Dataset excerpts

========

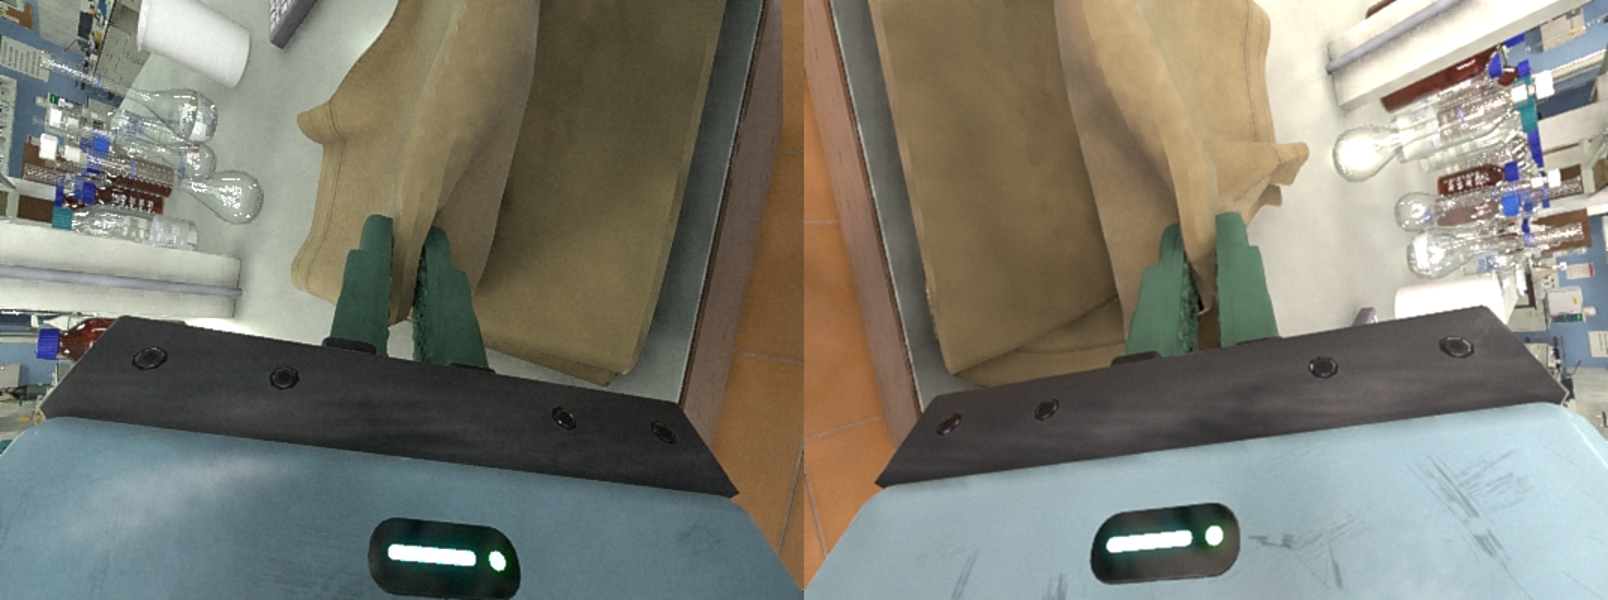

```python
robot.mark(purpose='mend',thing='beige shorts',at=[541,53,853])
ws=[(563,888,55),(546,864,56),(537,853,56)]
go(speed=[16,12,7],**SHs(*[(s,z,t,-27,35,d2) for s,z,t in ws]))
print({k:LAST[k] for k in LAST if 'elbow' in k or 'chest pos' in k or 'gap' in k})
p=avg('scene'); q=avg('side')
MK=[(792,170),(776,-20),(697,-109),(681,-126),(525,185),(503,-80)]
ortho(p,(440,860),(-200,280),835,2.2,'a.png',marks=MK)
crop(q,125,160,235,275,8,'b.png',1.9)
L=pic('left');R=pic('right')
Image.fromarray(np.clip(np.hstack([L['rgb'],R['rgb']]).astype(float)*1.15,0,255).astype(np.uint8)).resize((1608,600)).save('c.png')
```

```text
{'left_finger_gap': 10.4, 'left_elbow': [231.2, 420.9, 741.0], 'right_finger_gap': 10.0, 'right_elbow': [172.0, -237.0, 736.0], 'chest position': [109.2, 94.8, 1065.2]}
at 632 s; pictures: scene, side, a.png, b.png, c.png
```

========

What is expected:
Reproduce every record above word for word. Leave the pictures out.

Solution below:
```python
robot.mark(purpose='mend',thing='beige shorts',at=[541,53,853])
ws=[(563,888,55),(546,864,56),(537,853,56)]
go(speed=[16,12,7],**SHs(*[(s,z,t,-27,35,d2) for s,z,t in ws]))
print({k:LAST[k] for k in LAST if 'elbow' in k or 'chest pos' in k or 'gap' in k})
p=avg('scene'); q=avg('side')
MK=[(792,170),(776,-20),(697,-109),(681,-126),(525,185),(503,-80)]
ortho(p,(440,860),(-200,280),835,2.2,'a.png',marks=MK)
crop(q,125,160,235,275,8,'b.png',1.9)
L=pic('left');R=pic('right')
Image.fromarray(np.clip(np.hstack([L['rgb'],R['rgb']]).astype(float)*1.15,0,255).astype(np.uint8)).resize((1608,600)).save('c.png')
```

```text
{'left_finger_gap': 10.4, 'left_elbow': [231.2, 420.9, 741.0], 'right_finger_gap': 10.0, 'right_elbow': [172.0, -237.0, 736.0], 'chest position': [109.2, 94.8, 1065.2]}
at 632 s; pictures: scene, side, a.png, b.png, c.png
```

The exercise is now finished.